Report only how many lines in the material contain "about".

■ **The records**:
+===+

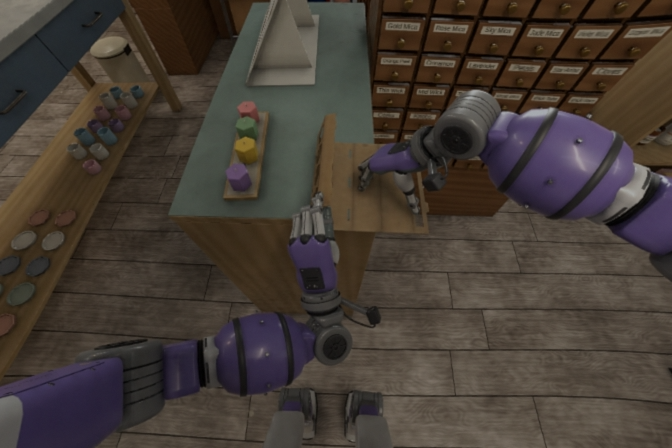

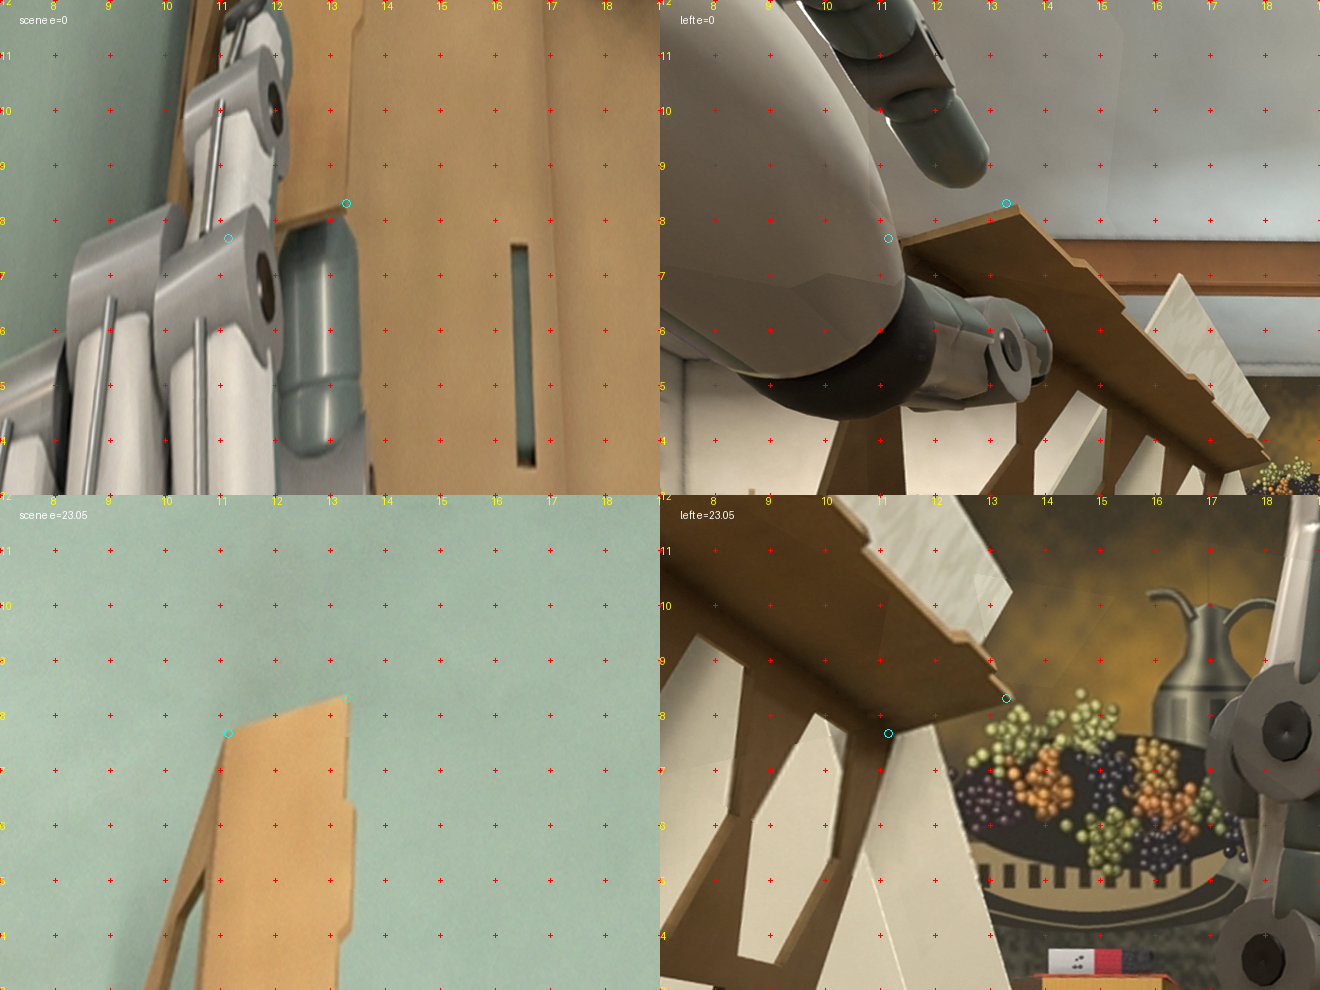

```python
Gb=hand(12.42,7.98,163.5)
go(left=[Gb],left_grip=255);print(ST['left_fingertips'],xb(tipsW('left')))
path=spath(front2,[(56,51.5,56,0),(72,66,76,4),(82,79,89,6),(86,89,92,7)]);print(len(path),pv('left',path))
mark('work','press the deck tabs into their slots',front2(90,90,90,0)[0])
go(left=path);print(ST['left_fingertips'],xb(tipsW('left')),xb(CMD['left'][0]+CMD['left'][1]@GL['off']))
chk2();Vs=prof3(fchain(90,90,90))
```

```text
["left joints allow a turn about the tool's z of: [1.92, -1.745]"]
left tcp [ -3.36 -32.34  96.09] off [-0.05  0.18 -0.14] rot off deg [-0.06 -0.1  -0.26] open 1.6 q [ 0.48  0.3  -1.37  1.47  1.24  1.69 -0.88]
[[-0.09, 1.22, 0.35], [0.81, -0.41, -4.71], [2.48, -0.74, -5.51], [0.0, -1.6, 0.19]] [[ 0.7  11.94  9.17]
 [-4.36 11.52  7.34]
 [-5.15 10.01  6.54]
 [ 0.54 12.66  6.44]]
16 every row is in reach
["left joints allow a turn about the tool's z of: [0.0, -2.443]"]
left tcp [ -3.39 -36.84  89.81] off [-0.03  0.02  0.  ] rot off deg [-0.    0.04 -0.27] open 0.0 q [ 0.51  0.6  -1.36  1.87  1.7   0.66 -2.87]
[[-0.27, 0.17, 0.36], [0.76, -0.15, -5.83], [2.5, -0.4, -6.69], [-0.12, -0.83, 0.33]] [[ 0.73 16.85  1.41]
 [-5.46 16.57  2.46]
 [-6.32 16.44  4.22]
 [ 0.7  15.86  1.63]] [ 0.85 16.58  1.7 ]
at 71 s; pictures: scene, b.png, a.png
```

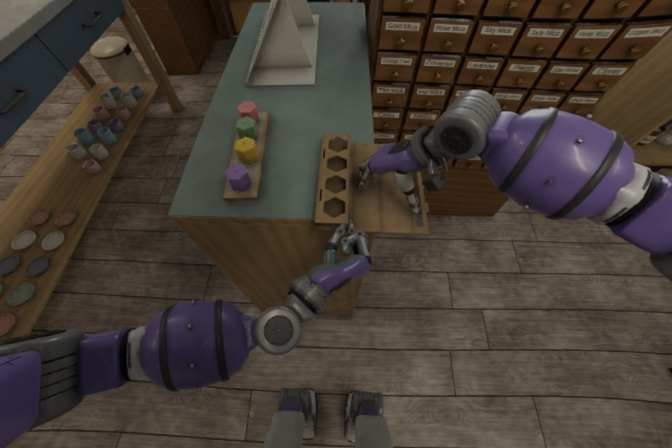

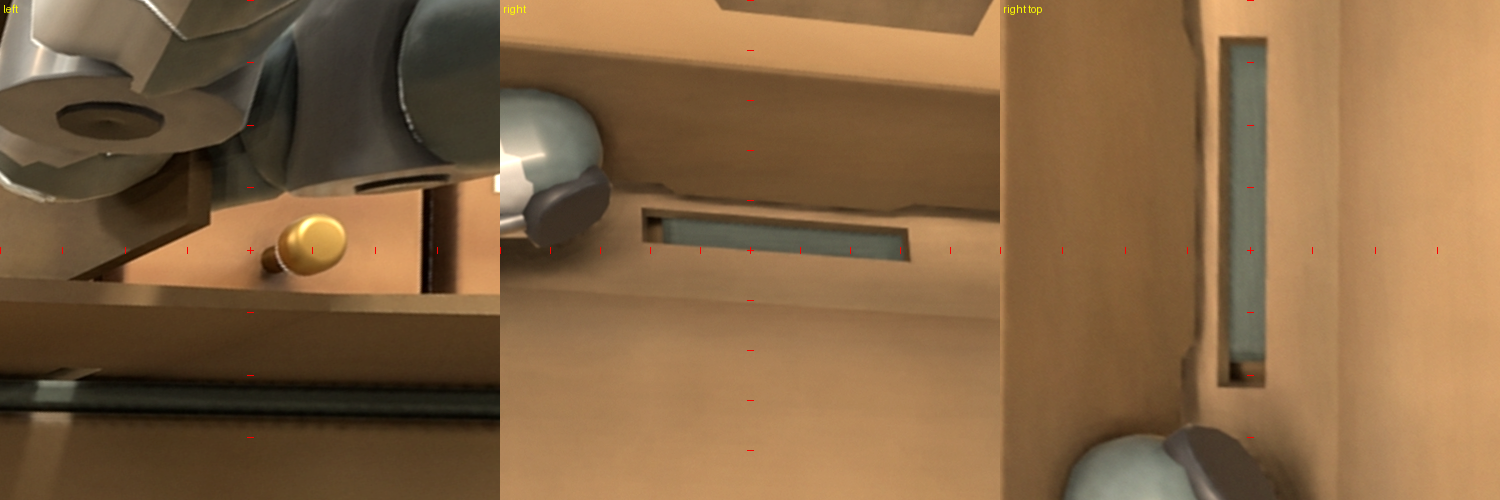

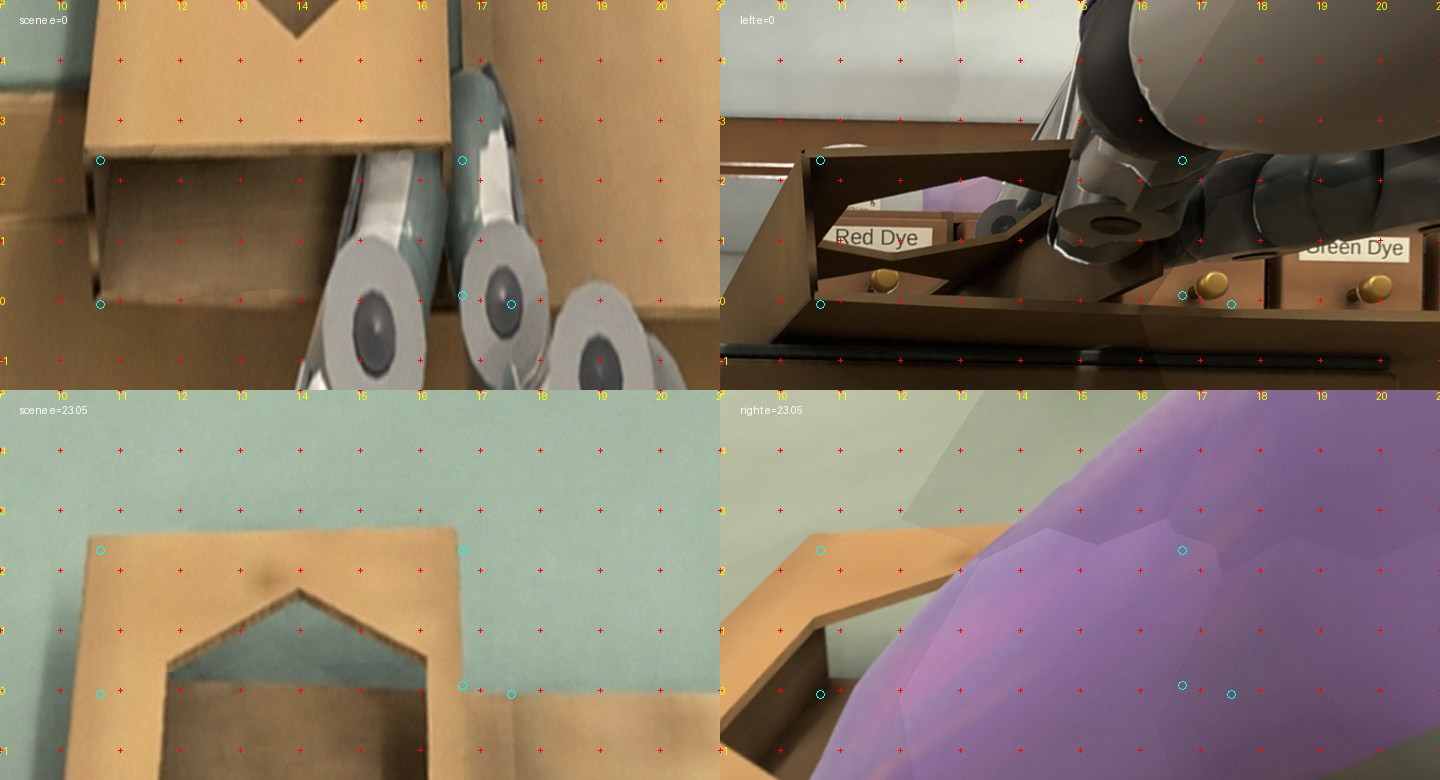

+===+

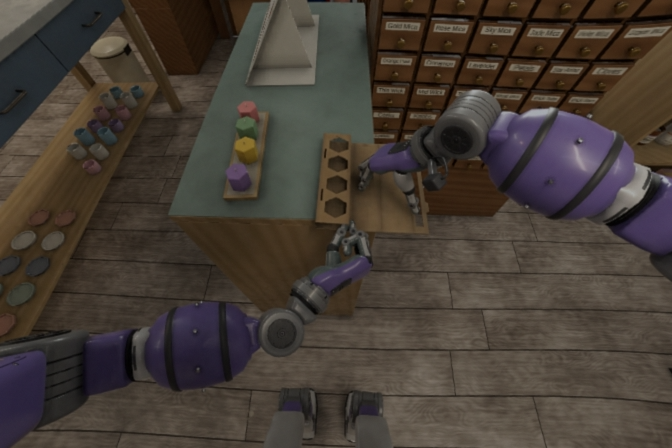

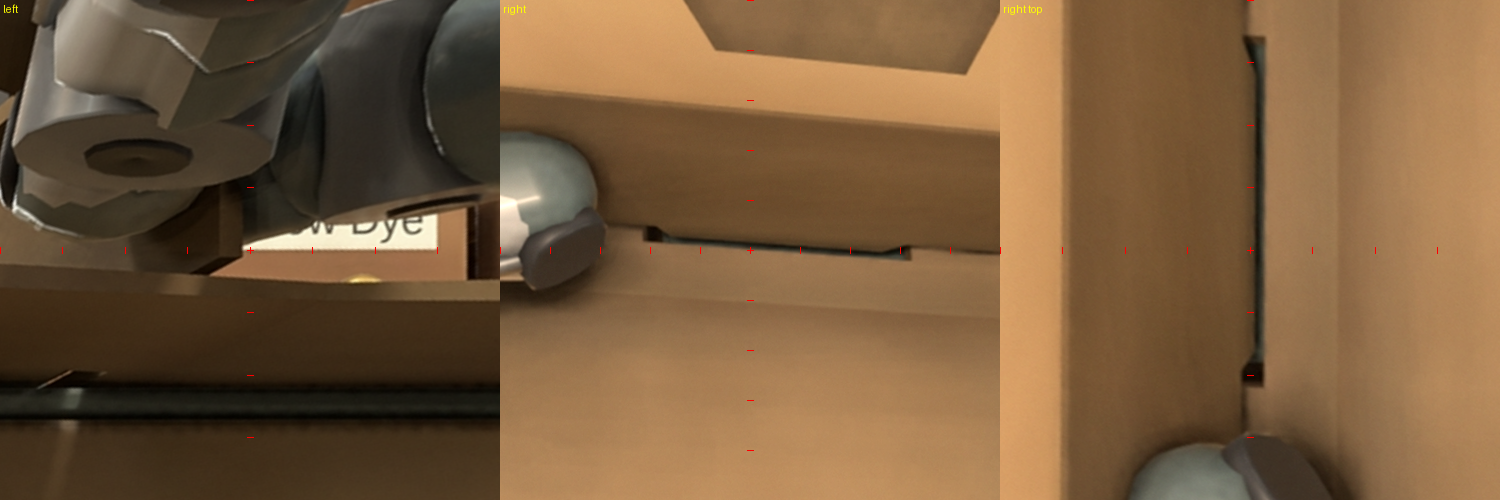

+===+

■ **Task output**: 2